Wanted to write the Lisbon story in chronological order as I often do, but it was just impossible.
Every plan I had for the particular day – to visit this and that and leave other “this and thats” for tomorrow, just couldn’t “hold water”.
Because when ever I take that “planed route”, something comes up behind the corner or at the next square that makes me widen my route and takes me to some other direction.
Well, the whole city is one giant monument – so don’t plan, just walk around and enjoy it!
Therefore, I would have to line up landmarks of the city (even though I am not a fan of so called lists of “must-see places”). Anyway, one of my first awe when strolling around Lisbon was the Augusta Street.
Pedestrian path from Praca do Rossio towards the Tagus river bank, vibrant with shops and cafes on both sides, bustling with people enjoying sunny day, and cobbled all the way, with embedded mosaics of round shapes. Since it was late November when I was there, Christmas decorations just started to appear above.

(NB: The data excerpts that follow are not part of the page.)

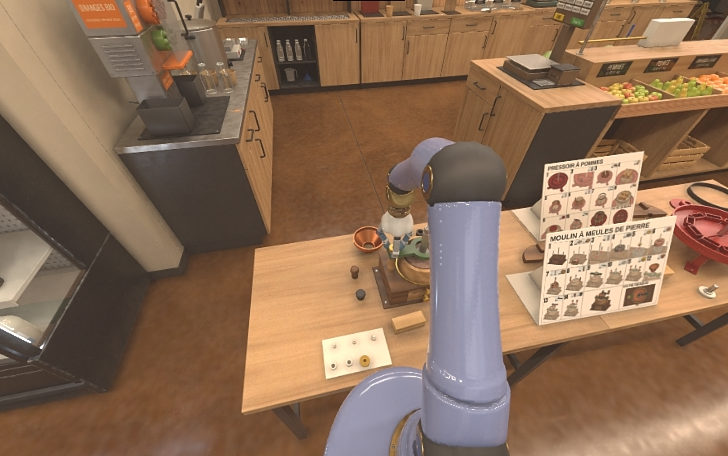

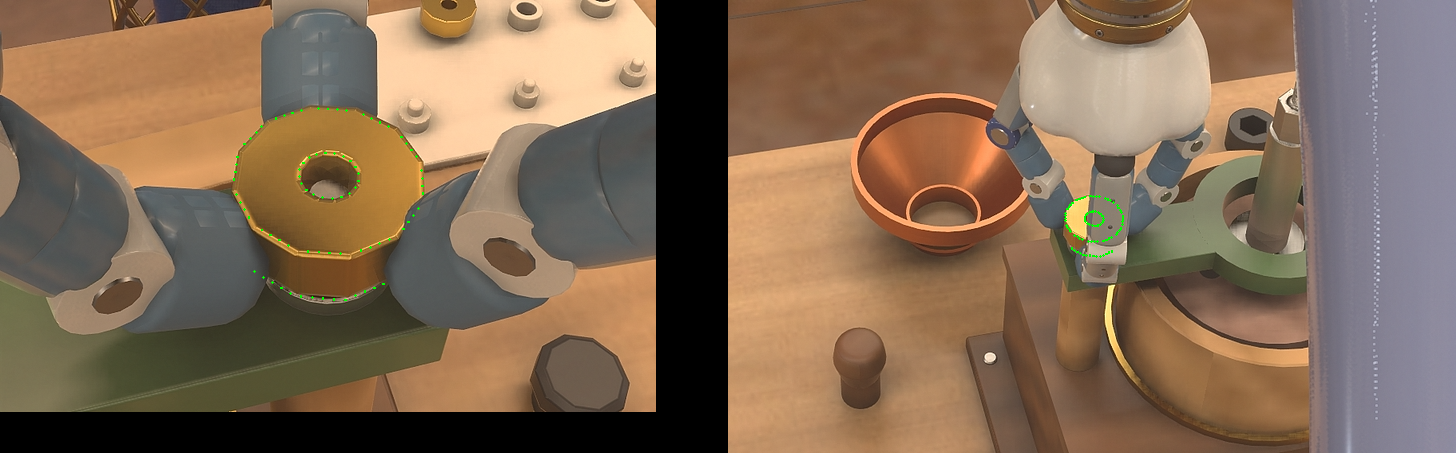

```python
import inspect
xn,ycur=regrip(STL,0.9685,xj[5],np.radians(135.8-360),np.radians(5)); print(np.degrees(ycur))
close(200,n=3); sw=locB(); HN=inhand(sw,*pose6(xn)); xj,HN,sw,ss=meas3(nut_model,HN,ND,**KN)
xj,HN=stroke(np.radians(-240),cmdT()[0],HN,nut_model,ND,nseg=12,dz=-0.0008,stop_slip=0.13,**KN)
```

I remember that I was surprised how straight the street is, just long and straight. It ends by going through the huge and richly decorated arch at the Praca do Comercio – the Triumphal Arch.
The district is known as the Baixa that had turned into one of the most animated areas of the city.
Until the Lisbon Portugal earthquake in 1755 (after most of the city is rebuilt to its today’s appearance), the district was full of houses on small pillars to avoid flooding from Tagus.
The future plan was to construct a grid of streets, all 12 meters wide and paved, assigning each square to a single craft.
The good remainder to that plan are today’s street names such as Rua do Ouro (gold) or Rua dos Sapateiros (shoemakers).
There is a palace at the square, rectangular in shape with elegant proportions and large in size. This is where the Royal Palace was located from the 16th century to the faithful year of 1755.
Not far from this square, there is another – Praca do Municipio, which holds great significance for Lisboans.
Here, there is the Town Hall built in 1864. In front of it – the 18th century Pelourinho, the monument that today symbolizes justice, but was once the place to hang the condemned.
One other building evokes groom history events. On Praca do Rossio there is Dona Maria II National Theater building, imposing in size and appearance. The Theater occupies the former site of the Palace of the Inquisition.
While there, look to the left – there is decorative Rossio Station with arched entrance, facing the Church of Santo Domingo that goes back to the 13th century.
Many sentences of the Holy Inquisition were signed in this church.
Next to Baixa there is Chiado district with its name coming from the nickname of poet friar Antonio Ribeiro, said my local guide-book.
He lived in the area in the 16th century and was known for being astute and mischievous (chiado in Portuguese).
Here is the Café a Brasileira, favorite meeting place of Lisbon intellectuals from its founding in 1905, with poet Fernando Pesoa statue on its terrace. Such charming square with, once again, cobblestone floor mosaics.
By taking the Elevador de Santa Justa you can reach the hill with the Convento do Carmo from Baixa area.
It is the Archeology Museum of Carmo since the end of the 19th century and it is considered to be a real jewel of Lisbon Gothic. It has been built in 1423 and the earthquake in 1755 has brought its ceiling down.
The building’s imposing silhouettes can be seen today from a good part of the city.
In Ajuda district there is the significant National Museum of Ancient Art, but also the building of Ministry of External Affairs which was built in the 18th century and served as the official residence of the Portuguese kings until the abolition of monarchy in 1910.
Not very far from there, there is the April 25 Bridge, Lisbon’s Golden Gate, with the Monument to The Christ on the Tagus’ bank. If you have the time, go visit the National Carriage Museum which I found so interesting. Not a sight you encounter often.
Let’s not forget the Castle of Saint George which is of Arab origin and was taken over in the 12th century. It gives one great view of Alfama district. If you would like another good viewpoint, walk over to the Mirador de Santa Lucia!
Probably one of the most depicted curves of Lisbon is the one of the yellow tram in front of the Lisbon’s Cathedral or Se.
It was built in the 12th century on the site formerly occupied by a mosque.
According to tradition, Saint Antony of Padua was baptized here in 1195. Opposite to it there is the Church of Santo Antonio erected on the site where it is said the Saint was born in the late 12th century. Understandably, the city celebrates the Saint as its protector.